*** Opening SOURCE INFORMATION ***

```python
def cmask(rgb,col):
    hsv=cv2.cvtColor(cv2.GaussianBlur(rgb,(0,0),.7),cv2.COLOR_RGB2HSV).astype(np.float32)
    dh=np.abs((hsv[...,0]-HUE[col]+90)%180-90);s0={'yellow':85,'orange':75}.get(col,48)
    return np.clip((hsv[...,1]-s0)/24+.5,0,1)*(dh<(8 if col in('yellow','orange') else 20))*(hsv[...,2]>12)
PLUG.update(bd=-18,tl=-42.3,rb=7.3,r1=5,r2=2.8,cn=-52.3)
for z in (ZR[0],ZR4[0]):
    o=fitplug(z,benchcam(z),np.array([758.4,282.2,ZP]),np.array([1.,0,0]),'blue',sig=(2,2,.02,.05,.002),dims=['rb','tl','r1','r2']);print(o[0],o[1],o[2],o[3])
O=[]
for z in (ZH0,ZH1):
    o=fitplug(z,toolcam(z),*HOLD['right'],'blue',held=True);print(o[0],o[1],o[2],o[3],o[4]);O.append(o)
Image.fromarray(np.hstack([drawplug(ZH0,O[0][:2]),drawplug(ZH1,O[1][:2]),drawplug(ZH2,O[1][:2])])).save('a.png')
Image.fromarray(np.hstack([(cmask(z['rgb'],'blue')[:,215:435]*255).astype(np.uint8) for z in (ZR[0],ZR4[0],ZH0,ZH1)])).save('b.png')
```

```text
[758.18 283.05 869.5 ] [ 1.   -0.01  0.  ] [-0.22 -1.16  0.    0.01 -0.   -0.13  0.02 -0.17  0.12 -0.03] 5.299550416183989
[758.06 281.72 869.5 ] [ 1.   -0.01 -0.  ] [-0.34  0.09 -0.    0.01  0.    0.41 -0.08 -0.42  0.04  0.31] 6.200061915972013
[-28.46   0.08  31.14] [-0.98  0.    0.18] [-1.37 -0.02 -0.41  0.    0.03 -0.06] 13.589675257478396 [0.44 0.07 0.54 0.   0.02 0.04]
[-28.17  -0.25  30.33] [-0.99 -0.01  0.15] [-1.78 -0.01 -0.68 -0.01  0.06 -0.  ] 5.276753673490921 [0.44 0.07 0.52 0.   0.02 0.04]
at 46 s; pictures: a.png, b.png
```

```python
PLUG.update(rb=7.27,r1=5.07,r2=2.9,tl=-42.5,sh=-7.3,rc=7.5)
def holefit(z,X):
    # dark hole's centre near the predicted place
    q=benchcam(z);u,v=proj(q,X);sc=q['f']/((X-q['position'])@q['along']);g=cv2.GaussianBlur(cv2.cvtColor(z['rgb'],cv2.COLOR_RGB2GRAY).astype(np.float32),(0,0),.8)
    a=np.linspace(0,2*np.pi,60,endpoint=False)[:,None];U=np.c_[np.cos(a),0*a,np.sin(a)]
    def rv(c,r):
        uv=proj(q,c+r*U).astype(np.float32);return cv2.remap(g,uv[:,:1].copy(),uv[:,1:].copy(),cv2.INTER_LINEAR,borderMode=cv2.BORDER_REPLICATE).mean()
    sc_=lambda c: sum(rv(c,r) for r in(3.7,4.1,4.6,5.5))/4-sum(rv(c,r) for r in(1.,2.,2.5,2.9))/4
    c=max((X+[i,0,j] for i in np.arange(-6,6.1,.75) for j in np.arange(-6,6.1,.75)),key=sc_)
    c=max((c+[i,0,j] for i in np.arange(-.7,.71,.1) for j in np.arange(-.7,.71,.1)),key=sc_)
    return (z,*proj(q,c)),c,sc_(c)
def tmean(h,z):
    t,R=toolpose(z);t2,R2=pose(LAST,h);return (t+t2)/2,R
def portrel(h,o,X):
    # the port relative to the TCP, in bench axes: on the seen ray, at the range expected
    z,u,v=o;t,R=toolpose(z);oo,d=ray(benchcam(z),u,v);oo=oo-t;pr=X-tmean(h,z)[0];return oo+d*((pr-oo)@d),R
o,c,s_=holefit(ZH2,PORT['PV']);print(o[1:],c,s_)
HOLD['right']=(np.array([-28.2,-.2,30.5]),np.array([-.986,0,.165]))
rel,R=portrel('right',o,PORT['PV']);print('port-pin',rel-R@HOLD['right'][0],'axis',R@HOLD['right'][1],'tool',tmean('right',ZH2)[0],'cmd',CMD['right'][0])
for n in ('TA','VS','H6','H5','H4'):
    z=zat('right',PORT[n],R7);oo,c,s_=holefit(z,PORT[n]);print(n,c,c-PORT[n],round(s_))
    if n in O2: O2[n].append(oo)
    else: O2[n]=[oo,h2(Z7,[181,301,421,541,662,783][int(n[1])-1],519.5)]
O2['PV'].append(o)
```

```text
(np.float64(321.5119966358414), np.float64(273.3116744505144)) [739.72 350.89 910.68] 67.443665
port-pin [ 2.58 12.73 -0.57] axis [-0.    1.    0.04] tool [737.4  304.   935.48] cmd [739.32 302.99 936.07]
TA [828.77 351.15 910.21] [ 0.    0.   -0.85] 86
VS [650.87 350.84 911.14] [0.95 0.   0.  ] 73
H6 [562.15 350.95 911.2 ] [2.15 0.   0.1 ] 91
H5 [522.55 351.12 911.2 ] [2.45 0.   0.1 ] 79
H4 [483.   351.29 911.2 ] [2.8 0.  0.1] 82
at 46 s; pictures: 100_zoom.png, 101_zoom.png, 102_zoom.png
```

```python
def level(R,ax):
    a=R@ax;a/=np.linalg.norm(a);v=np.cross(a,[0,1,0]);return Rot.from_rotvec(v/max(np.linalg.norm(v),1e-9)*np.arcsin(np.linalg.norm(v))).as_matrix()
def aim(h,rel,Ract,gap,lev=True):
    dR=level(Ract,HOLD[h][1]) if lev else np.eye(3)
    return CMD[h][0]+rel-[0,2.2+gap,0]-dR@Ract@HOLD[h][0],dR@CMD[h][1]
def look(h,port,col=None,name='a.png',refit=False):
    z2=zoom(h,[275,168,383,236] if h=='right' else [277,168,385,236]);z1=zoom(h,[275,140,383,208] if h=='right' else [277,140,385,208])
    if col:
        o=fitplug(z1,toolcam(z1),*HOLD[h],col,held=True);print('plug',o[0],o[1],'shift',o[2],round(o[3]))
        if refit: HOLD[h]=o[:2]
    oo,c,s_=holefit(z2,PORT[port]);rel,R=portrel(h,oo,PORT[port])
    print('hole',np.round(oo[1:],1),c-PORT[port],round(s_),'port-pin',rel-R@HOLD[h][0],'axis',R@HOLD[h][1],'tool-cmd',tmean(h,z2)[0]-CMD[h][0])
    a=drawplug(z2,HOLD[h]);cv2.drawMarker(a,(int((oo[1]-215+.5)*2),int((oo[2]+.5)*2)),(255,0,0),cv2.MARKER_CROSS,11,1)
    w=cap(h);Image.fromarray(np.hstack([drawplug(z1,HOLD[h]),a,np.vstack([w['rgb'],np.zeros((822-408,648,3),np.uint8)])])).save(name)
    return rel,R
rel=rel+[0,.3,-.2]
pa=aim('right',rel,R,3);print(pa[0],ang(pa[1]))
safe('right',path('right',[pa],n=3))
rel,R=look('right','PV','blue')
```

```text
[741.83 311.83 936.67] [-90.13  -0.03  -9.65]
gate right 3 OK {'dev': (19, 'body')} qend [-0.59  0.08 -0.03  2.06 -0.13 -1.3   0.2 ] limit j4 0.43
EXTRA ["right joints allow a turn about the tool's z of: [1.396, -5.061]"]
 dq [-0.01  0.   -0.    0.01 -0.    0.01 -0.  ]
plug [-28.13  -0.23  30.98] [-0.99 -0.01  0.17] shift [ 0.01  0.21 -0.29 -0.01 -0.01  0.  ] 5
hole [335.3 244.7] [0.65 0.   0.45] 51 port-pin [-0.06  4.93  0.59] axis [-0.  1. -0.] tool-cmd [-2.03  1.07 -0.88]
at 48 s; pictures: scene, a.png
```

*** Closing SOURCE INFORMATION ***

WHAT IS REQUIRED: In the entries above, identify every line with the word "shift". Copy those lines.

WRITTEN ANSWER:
        o=fitplug(z1,toolcam(z1),*HOLD[h],col,held=True);print('plug',o[0],o[1],'shift',o[2],round(o[3]))
plug [-28.13  -0.23  30.98] [-0.99 -0.01  0.17] shift [ 0.01  0.21 -0.29 -0.01 -0.01  0.  ] 5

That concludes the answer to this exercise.